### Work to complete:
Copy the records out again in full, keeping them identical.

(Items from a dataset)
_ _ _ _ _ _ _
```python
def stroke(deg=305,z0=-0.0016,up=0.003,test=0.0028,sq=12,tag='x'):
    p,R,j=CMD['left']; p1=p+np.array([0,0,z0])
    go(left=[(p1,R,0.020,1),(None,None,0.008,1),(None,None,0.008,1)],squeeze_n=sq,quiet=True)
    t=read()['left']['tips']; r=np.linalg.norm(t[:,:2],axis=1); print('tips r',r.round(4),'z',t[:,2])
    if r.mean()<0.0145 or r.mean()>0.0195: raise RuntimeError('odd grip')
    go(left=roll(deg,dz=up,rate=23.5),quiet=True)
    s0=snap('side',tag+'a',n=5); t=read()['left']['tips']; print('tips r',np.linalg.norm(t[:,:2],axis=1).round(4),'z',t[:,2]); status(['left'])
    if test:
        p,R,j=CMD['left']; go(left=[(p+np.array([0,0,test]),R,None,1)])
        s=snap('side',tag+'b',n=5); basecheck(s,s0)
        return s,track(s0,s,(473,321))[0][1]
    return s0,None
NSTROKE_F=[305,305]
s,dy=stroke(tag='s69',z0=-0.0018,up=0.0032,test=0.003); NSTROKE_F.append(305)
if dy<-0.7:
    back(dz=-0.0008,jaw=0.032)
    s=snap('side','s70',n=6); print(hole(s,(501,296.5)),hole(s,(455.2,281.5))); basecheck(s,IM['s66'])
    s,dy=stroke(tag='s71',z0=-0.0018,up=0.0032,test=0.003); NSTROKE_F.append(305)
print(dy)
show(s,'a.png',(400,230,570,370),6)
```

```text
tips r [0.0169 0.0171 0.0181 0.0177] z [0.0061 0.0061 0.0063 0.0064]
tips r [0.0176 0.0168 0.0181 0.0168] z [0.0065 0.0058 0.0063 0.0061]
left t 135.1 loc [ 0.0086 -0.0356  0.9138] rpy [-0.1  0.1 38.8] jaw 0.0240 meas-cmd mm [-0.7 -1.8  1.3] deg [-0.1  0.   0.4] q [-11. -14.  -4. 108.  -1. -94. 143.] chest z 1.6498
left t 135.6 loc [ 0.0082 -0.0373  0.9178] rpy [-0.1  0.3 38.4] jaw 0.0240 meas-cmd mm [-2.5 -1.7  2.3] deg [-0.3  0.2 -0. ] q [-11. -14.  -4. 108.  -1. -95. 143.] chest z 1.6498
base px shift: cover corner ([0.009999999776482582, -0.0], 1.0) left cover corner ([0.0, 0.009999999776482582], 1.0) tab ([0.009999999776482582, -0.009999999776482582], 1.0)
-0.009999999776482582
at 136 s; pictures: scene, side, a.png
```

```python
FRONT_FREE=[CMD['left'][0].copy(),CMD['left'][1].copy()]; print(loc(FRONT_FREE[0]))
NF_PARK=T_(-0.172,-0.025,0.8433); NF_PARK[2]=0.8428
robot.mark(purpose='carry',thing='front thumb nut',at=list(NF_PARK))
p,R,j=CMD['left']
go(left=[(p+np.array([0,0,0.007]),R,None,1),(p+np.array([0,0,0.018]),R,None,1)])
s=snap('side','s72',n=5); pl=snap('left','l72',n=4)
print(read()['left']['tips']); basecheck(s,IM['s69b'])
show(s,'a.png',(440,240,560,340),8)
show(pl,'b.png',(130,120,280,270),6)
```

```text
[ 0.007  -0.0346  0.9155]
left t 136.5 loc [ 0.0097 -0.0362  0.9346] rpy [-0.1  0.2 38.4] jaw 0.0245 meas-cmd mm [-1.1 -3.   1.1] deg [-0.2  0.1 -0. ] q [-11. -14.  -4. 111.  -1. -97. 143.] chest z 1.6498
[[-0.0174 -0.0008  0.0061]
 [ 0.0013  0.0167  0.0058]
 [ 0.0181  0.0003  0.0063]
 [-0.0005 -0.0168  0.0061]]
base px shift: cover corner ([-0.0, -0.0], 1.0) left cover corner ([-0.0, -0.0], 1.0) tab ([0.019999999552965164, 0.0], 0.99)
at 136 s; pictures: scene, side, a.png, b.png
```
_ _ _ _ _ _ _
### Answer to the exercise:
```python
def stroke(deg=305,z0=-0.0016,up=0.003,test=0.0028,sq=12,tag='x'):
    p,R,j=CMD['left']; p1=p+np.array([0,0,z0])
    go(left=[(p1,R,0.020,1),(None,None,0.008,1),(None,None,0.008,1)],squeeze_n=sq,quiet=True)
    t=read()['left']['tips']; r=np.linalg.norm(t[:,:2],axis=1); print('tips r',r.round(4),'z',t[:,2])
    if r.mean()<0.0145 or r.mean()>0.0195: raise RuntimeError('odd grip')
    go(left=roll(deg,dz=up,rate=23.5),quiet=True)
    s0=snap('side',tag+'a',n=5); t=read()['left']['tips']; print('tips r',np.linalg.norm(t[:,:2],axis=1).round(4),'z',t[:,2]); status(['left'])
    if test:
        p,R,j=CMD['left']; go(left=[(p+np.array([0,0,test]),R,None,1)])
        s=snap('side',tag+'b',n=5); basecheck(s,s0)
        return s,track(s0,s,(473,321))[0][1]
    return s0,None
NSTROKE_F=[305,305]
s,dy=stroke(tag='s69',z0=-0.0018,up=0.0032,test=0.003); NSTROKE_F.append(305)
if dy<-0.7:
    back(dz=-0.0008,jaw=0.032)
    s=snap('side','s70',n=6); print(hole(s,(501,296.5)),hole(s,(455.2,281.5))); basecheck(s,IM['s66'])
    s,dy=stroke(tag='s71',z0=-0.0018,up=0.0032,test=0.003); NSTROKE_F.append(305)
print(dy)
show(s,'a.png',(400,230,570,370),6)
```

```text
tips r [0.0169 0.0171 0.0181 0.0177] z [0.0061 0.0061 0.0063 0.0064]
tips r [0.0176 0.0168 0.0181 0.0168] z [0.0065 0.0058 0.0063 0.0061]
left t 135.1 loc [ 0.0086 -0.0356  0.9138] rpy [-0.1  0.1 38.8] jaw 0.0240 meas-cmd mm [-0.7 -1.8  1.3] deg [-0.1  0.   0.4] q [-11. -14.  -4. 108.  -1. -94. 143.] chest z 1.6498
left t 135.6 loc [ 0.0082 -0.0373  0.9178] rpy [-0.1  0.3 38.4] jaw 0.0240 meas-cmd mm [-2.5 -1.7  2.3] deg [-0.3  0.2 -0. ] q [-11. -14.  -4. 108.  -1. -95. 143.] chest z 1.6498
base px shift: cover corner ([0.009999999776482582, -0.0], 1.0) left cover corner ([0.0, 0.009999999776482582], 1.0) tab ([0.009999999776482582, -0.009999999776482582], 1.0)
-0.009999999776482582
at 136 s; pictures: scene, side, a.png
```

```python
FRONT_FREE=[CMD['left'][0].copy(),CMD['left'][1].copy()]; print(loc(FRONT_FREE[0]))
NF_PARK=T_(-0.172,-0.025,0.8433); NF_PARK[2]=0.8428
robot.mark(purpose='carry',thing='front thumb nut',at=list(NF_PARK))
p,R,j=CMD['left']
go(left=[(p+np.array([0,0,0.007]),R,None,1),(p+np.array([0,0,0.018]),R,None,1)])
s=snap('side','s72',n=5); pl=snap('left','l72',n=4)
print(read()['left']['tips']); basecheck(s,IM['s69b'])
show(s,'a.png',(440,240,560,340),8)
show(pl,'b.png',(130,120,280,270),6)
```

```text
[ 0.007  -0.0346  0.9155]
left t 136.5 loc [ 0.0097 -0.0362  0.9346] rpy [-0.1  0.2 38.4] jaw 0.0245 meas-cmd mm [-1.1 -3.   1.1] deg [-0.2  0.1 -0. ] q [-11. -14.  -4. 111.  -1. -97. 143.] chest z 1.6498
[[-0.0174 -0.0008  0.0061]
 [ 0.0013  0.0167  0.0058]
 [ 0.0181  0.0003  0.0063]
 [-0.0005 -0.0168  0.0061]]
base px shift: cover corner ([-0.0, -0.0], 1.0) left cover corner ([-0.0, -0.0], 1.0) tab ([0.019999999552965164, 0.0], 0.99)
at 136 s; pictures: scene, side, a.png, b.png
```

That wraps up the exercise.